Groups is ultimately the culprit for pain.  It has lots of value, but it is getting to be a bloody mess on the customer side, and to me it all starts with service provisioning.  I recently wrote this up along these same lines, in what I would do to fix O365 Groups before it gets too much further down the path:  https://techcommunity.microsoft.com/t5/Office-365-Groups/How-I-would-quot-fix-quot-O365-Groups/td-p/...

 

New slogan IMO --> "Microsoft Office 365, good luck finding your content ever again"

best response confirmed by Abhimanyu Singh (Steel Contributor)
Solution

Thanks for your detailed answers, feedback, and ideas.

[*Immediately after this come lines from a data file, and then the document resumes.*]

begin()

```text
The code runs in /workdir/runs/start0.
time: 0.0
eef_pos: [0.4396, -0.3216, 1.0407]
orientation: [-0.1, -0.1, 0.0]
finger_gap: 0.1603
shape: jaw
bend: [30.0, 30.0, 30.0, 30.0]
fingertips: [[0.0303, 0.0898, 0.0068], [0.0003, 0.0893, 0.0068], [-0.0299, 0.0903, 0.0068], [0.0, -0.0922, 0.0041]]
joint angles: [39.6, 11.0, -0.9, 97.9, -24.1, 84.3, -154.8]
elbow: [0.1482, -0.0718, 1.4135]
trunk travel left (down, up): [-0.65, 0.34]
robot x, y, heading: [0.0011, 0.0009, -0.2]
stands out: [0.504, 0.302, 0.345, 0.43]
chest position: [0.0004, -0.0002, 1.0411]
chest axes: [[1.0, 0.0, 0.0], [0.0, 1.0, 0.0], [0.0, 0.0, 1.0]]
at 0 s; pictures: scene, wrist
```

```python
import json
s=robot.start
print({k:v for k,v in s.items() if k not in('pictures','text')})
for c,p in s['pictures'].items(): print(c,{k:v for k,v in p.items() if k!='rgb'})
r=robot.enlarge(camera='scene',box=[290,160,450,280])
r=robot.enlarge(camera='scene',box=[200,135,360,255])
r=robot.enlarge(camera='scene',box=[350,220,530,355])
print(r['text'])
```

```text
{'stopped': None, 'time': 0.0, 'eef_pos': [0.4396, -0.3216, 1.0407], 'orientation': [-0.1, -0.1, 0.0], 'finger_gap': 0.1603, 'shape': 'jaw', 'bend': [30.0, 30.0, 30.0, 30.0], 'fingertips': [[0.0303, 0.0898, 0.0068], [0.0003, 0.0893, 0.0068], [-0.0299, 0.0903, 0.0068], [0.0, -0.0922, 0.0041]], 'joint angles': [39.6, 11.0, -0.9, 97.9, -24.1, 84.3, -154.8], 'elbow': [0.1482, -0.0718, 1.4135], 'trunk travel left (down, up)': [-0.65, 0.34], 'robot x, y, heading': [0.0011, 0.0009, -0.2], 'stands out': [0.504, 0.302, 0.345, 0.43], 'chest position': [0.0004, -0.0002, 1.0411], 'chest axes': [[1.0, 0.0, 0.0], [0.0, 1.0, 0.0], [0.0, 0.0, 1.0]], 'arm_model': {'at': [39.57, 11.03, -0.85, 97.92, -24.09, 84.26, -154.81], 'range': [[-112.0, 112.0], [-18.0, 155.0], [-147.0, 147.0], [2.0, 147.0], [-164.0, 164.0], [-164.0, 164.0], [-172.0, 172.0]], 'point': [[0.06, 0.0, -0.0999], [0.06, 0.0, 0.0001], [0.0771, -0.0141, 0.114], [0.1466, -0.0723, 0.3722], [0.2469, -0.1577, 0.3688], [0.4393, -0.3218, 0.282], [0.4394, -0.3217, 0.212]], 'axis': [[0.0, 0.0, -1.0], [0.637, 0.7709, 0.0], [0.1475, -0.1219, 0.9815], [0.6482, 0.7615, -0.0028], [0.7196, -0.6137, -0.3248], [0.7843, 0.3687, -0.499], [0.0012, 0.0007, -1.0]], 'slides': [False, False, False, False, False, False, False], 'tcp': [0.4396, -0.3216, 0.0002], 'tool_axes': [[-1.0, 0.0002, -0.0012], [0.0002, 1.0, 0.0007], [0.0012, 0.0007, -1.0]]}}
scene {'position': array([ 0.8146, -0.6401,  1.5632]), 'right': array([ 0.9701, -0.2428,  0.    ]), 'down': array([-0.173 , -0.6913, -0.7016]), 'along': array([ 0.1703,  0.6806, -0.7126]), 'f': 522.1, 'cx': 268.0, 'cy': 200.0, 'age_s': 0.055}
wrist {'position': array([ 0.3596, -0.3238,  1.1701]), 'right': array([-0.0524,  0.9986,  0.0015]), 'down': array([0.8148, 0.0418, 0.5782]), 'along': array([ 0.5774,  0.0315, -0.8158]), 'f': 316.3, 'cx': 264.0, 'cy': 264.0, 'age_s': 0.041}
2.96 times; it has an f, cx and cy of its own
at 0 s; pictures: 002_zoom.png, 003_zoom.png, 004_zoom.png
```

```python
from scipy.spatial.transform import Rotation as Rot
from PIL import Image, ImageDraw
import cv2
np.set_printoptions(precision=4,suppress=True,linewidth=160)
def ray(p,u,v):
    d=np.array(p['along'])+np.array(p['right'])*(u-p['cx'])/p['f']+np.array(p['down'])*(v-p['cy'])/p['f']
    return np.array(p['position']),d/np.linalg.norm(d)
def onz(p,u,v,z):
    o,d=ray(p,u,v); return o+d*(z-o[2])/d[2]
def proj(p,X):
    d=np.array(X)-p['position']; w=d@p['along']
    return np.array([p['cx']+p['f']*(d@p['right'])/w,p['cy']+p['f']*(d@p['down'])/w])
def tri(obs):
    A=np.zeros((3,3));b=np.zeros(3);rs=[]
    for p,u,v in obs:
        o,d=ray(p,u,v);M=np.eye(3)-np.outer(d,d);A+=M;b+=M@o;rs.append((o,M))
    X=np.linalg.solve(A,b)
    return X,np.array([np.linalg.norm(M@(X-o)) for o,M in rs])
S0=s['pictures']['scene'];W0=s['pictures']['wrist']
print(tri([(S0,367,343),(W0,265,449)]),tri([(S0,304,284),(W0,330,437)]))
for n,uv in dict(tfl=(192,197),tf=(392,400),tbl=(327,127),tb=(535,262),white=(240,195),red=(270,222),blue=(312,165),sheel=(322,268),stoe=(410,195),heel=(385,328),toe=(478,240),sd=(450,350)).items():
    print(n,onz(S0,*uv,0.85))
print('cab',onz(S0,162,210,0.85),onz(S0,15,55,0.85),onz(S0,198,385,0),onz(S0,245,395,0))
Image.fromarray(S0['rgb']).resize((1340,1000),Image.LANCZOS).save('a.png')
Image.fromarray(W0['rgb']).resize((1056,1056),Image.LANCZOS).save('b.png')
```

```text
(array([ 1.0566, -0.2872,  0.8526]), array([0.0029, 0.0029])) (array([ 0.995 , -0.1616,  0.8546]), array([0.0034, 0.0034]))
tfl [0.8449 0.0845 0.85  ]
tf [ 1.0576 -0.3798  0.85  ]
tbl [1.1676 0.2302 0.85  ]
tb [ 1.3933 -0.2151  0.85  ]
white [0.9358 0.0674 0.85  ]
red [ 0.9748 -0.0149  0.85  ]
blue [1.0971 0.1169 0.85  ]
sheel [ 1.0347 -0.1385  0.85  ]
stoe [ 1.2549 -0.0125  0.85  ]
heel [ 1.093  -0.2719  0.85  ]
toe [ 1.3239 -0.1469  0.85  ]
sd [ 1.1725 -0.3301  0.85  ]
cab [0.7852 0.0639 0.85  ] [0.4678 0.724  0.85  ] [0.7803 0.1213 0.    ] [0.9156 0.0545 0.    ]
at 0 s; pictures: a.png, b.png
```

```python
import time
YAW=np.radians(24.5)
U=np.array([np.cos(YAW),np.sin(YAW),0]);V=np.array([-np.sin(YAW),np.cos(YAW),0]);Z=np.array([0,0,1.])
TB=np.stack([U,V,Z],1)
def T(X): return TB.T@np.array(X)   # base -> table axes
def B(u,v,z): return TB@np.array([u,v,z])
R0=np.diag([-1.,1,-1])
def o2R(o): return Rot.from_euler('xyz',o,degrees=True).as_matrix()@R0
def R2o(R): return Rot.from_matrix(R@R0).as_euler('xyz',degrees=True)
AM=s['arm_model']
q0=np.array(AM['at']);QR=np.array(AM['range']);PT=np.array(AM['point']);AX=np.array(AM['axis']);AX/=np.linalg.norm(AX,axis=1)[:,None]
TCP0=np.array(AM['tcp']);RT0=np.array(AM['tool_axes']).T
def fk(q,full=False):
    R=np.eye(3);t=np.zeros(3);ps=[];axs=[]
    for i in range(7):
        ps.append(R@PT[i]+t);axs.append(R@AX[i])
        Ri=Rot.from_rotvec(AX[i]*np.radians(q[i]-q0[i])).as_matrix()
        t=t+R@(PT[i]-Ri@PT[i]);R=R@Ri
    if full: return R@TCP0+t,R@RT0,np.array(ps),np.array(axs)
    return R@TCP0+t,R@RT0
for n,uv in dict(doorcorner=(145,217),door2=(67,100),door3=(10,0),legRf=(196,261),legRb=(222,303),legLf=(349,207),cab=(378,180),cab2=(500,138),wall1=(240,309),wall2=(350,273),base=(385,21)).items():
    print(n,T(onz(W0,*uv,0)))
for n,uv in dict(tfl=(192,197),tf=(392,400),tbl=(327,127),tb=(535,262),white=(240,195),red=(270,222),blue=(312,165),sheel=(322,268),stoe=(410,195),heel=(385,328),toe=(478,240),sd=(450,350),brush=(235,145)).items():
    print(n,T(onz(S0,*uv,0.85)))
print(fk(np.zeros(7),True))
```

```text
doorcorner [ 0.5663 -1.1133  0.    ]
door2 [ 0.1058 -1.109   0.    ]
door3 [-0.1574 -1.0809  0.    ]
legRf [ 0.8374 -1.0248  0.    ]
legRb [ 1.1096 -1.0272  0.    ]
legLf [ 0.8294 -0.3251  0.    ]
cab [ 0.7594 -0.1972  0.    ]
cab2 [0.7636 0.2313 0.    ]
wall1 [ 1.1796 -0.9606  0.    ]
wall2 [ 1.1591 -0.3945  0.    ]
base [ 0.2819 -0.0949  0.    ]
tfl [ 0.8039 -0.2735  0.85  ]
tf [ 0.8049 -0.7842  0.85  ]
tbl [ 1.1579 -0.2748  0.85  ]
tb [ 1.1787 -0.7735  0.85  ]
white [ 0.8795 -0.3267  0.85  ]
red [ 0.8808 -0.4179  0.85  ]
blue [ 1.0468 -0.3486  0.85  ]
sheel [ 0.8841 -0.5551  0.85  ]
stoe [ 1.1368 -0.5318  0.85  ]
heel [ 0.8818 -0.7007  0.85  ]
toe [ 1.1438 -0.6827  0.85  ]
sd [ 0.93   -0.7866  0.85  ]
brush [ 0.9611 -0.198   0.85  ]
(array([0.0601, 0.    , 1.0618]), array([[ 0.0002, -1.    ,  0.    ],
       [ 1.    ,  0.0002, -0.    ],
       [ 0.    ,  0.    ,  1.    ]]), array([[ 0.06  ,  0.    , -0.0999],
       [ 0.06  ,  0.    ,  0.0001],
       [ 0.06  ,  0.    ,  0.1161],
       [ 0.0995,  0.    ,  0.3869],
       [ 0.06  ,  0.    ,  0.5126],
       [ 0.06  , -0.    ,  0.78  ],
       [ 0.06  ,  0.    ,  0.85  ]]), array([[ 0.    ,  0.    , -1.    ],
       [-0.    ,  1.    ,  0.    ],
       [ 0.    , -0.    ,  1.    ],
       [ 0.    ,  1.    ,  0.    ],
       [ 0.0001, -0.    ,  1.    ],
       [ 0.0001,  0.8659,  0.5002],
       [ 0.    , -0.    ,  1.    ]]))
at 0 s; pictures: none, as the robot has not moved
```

We will for sure digest this feedback as a team.

 

I like this idea of yours about allowing other services to be added to a Group on-demand as group owners feel they need other services for their group. I'll make sure to pass on this idea to the Groups team as well.

 

 

 

Control over the services provisioned automatically with Groups

I can see the concern about not wanting/needing certain services when you make groups. This is for sure a tricky one to solve in the right way that works well across organizations and for users in a way that is intuitive. I can see both sides of this one in terms of more control and in terms of making it easier for users to get to and use new services automatically which are tied to groups.

 

If you’d like to add your votes and comments on this idea it looks like this idea on the O365 Groups User Voice forum is similar to what you are thinking:

https://office365.uservoice.com/forums/286611-office-365-groups/suggestions/16619995-ability-to-cont...

 


You got it perfectly there. I do believe that will not be tricky. It would actually be more helpful across all types of organisations. Something like what Teams does.. starts with chat, files, wiki and then "add a tab" for anything that users want to add. Groups could do the same. Start with just conversations, and then a big "add a service" call-to-action button right there in the user's face. User can then add whatever services/tools/workloads they need in their group and those will be provisioned just-in-time. No unnecessary artefacts. Adminstrators should be able to control what services should be available for use in that "add a service". If required, organisations can block certain services to be provisioned with a group, otherwise by default all services be allowed. Best of both the worlds.

 


 

Does removing licenses work for anyone else? We've tried it and people are still able to see the Stream icon in the waffle and get to Stream.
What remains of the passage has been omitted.